I heard the front door open and slam shut as I exited the bedroom. I heard the car start and stop as I was walking down the stairs. The knock on the door surprised me. I had to question his actions but seeing how close to nine-thirty it was, and seeing how hard my nipples had become, I gave him the benefit of the doubt.

I opened the door.

“What?” I asked, swaying from side to side in disbelief.

“Debbie, can we talk about this…”

The knife suddenly thrust forward, our best Japanese Sujihiki knife, long and thin, was a mere centimetre from his nose. I shook my head but said nothing.

I finally watched him leave. His car paused at the gates long enough to allow a bright yellow Skoda onto the driveway.

Suddenly, my heart started beating again, and I could hear the flow of blood through my veins. The knife hand dropped to my side, and I let out a loud sigh of relief.

The yellow car door opened and I realised who had just stepped out of it.

“Debbie, are you okay?” she asked. “The text I received this morning, frightened me.”

I nodded.

“Was that Dave?” She said, pointing in the direction of the gate.

I nodded. “He’s gone, finally.”

We listened to the birds tweet in the trees and the wind rustle the leftover Autumn leaves on the ground for what seemed an appropriate length of time. I finally let out a sob and pulled her in close. I felt her take me in her arms to comfort me and yet, I felt her wicked smile look me over like I was a piece of sexual meat.

She knew me all too well.

I pulled myself back from her and while holding her close pulled the knife up and into her stomach. I let out a groan.

“Get up those stairs, right now, or else!”

The look on her face was a picture. She took time to look down at the knife poking into her leather jacket, towards her stomach, before moving to one side of it.

She entered the house and walked upstairs. I prodded her backside once or twice to make her move faster.

“Now strip,” I told her.

I watched from behind as she slowly removed her clothes and sent them flying across the room, landing conveniently on pieces of ripped card and paper. She was about to remove her knickers when I stopped her.
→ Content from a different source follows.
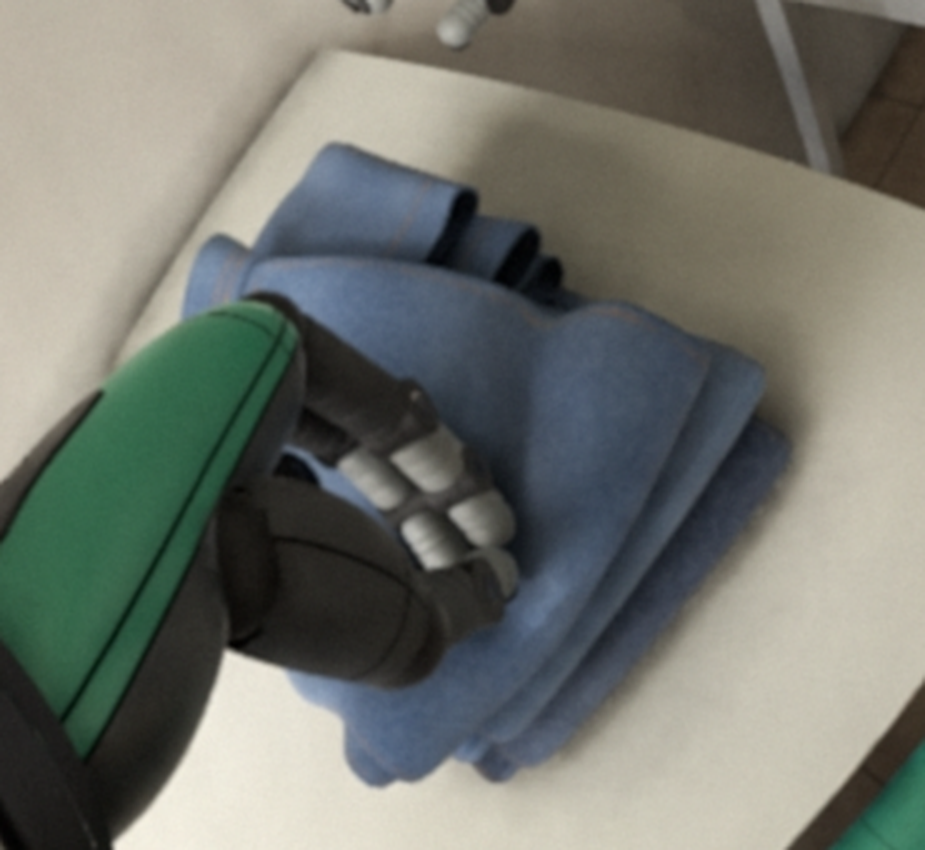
I had the biggest grin on my face as I pushed her onto the bed. I made her kneel at the edge. Reaching around to grasp both her cheeks with my hand, I grunted at her.
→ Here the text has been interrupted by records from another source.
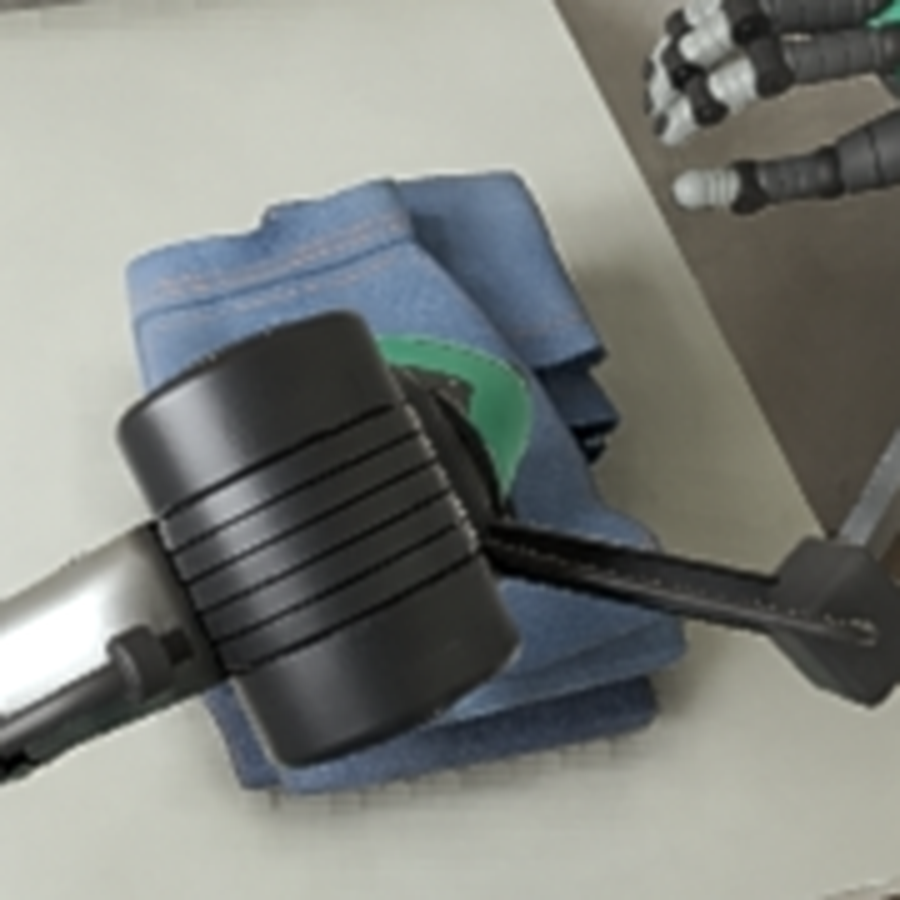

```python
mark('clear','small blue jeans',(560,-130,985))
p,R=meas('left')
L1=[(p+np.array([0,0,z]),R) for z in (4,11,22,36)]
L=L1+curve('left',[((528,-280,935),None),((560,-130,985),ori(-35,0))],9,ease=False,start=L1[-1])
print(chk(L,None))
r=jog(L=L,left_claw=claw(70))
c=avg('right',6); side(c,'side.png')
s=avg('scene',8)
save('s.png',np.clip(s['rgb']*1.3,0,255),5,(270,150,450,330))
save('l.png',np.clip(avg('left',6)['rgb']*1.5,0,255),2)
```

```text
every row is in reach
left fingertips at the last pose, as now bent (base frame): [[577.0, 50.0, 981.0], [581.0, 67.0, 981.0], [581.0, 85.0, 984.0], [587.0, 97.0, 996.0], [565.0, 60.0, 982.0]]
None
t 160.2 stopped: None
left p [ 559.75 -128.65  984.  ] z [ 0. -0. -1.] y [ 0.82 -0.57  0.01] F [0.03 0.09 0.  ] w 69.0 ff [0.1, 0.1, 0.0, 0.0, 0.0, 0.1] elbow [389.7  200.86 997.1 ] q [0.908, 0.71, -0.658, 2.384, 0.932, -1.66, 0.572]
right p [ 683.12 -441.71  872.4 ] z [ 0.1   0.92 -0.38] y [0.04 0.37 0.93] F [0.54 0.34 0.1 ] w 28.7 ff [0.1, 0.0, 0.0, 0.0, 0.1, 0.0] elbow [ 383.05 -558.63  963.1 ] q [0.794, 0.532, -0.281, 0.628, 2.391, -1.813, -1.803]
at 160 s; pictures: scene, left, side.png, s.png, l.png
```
“Can you feel this cold Damascus steel on your skin?” I dragged the blade across the small of her back.

She nodded.

“You know that I’m going to use it, don’t you.”

She nodded.

I inserted the knife just shy of her asshole and pulled the knife upwards. The fabric of her knickers was no match for the sharp blade as it fell away from her body.

I prised her cheeks apart, dropped to my knees and inserted my tongue into her ass.

It was her turn to get rimmed and let me tell you, the sight of her cock, dangling between her legs, turned me on even more.

Yes, now I’m alive. This is how it should be. Our bodies convulse with tongues on the Eye of Tigers and a certain degree of rawness to the sex.

This is my change of direction. She’s moving in, we just didn’t have time with the baggage.